Defined benefit pension plans were once the cornerstone of American employee benefits, and a worker often stayed with one employer for many years until he was eligible for retirement. When he stopped working, he received a pension check each month for the rest of his life. The company contributes periodically to the pension fund. The fund manager invests these contributions for future growth, so that when the employee retires, money is available to pay the benefits. When a company uses these contributions to pay present benefits, future payable benefits may not be funded sufficiently, leading to unfunded liabilities.
1. Determine the values that you will use for certain projected values. You will need to estimate the interest rate the pension plan expects to earn on its assets. This rate will also be used to discount the projected future value of benefits to represent the present value of the pension payouts.
2. Calculate the actuarial value of pension fund assets. This is based on the the present value of the pension assets, less the discount rate. This is an interest rate based on the prevailing rate of high-quality investments. For example, a pension fund may have $1,000 in present assets, with the interest rate estimated at 4 percent per year. In 20 years, the projected, or actuarial, value of assets is $2,191.12.

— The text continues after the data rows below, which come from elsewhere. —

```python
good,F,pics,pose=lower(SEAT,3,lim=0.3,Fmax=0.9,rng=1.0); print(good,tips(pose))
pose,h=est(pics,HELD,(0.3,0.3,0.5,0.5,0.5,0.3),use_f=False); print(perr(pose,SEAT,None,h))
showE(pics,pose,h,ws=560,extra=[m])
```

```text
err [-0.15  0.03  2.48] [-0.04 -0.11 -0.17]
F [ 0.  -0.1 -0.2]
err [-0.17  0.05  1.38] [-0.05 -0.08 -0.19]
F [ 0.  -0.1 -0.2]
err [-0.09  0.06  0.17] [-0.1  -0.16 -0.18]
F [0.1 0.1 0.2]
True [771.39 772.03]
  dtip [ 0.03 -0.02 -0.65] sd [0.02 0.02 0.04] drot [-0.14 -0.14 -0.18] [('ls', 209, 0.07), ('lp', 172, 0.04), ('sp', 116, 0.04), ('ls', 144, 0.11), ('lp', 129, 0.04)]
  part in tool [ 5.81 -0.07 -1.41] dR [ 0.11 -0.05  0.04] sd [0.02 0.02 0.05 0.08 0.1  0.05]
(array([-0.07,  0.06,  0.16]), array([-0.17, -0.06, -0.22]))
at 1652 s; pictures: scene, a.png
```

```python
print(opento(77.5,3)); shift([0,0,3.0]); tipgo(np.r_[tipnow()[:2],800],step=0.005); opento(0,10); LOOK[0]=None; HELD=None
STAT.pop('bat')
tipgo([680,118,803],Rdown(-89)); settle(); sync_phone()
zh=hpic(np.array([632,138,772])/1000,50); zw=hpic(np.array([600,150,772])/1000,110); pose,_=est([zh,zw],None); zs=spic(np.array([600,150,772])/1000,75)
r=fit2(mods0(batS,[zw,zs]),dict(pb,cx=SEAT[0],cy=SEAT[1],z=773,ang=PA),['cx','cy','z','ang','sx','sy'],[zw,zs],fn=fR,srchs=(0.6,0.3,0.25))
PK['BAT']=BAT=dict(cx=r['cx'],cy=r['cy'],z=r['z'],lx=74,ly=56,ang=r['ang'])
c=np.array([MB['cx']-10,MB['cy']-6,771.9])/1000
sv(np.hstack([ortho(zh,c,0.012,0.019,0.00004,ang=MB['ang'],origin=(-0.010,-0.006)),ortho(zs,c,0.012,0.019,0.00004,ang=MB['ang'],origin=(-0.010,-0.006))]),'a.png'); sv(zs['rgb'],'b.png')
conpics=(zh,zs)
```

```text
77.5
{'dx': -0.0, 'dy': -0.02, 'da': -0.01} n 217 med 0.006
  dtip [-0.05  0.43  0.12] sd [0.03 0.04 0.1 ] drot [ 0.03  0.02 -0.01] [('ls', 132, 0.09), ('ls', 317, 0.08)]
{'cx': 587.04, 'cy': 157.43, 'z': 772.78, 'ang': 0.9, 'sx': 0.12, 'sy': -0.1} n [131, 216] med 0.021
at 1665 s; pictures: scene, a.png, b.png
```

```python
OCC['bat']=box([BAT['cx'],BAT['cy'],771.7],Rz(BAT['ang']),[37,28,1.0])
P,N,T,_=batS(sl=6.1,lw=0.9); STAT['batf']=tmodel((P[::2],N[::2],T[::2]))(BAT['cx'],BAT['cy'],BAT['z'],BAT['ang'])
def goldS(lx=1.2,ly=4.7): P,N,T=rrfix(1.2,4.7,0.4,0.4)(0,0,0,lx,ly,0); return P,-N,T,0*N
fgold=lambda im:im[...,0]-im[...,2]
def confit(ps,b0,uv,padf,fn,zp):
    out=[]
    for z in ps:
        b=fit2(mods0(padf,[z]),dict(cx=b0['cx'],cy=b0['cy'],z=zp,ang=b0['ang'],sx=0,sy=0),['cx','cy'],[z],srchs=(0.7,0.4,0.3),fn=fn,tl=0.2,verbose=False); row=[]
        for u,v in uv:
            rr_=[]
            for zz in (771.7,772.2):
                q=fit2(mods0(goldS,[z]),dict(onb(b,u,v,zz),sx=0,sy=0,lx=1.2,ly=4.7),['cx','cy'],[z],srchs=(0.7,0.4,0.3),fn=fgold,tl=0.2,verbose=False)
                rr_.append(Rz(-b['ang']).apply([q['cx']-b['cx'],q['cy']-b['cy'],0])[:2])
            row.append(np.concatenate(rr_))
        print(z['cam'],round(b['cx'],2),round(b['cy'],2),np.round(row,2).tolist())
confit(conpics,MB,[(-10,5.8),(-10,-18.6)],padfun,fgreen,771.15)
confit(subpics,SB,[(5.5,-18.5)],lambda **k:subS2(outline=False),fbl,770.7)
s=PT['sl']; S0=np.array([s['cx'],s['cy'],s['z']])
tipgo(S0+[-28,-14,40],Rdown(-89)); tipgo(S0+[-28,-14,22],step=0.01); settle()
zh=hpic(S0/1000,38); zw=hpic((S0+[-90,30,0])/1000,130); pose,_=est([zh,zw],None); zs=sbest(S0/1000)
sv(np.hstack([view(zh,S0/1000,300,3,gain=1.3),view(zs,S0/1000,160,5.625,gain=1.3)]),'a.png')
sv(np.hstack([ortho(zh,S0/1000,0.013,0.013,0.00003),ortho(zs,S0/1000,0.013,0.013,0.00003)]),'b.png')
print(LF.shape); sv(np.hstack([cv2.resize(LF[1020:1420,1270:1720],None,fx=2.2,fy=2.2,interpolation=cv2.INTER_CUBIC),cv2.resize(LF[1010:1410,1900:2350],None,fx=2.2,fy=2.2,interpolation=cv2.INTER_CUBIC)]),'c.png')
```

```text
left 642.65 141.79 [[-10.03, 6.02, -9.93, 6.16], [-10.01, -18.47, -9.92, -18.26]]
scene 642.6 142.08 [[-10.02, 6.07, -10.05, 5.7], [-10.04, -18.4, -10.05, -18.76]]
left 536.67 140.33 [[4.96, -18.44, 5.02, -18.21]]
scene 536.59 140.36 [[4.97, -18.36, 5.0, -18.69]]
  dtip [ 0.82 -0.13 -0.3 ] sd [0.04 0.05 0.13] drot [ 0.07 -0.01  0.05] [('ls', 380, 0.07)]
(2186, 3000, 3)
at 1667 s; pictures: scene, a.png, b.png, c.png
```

3. Determine the actuarial value of liabilities, or what the plan must pay in the future. This number depends on the projected future benefits the plan will pay, which is based on inflation and future benefits increases, as well as how long pension plan participants will work, and how long they are expected to live. These calculations are complex, and estimates are based on statistics about the existing population.
4. Subtract the actuarial value of liabilities from the actuarial value of the pension fund assets. The result is the unfunded pension liability. This figure is based on vested pension benefits that are due to be paid, and does not take into account any pension plan members who may become vested in the future. If our example pension expects to pay a total of $3,000 in earned benefits, it has unfunded vested benefits of $808.88
- Unfunded vested pension benefits are often shown as a liability on a company balance sheet, because the company will need to pay the money that it has promised in the future. This affects the present financial position of the company.
- It is difficult to estimate the exact numbers to calculate unfunded pension benefits, and the estimates vary considerably based on the values used in the calculation. Be careful when evaluating the financial health of a company that you make sure the unfunded benefits are calculated realistically.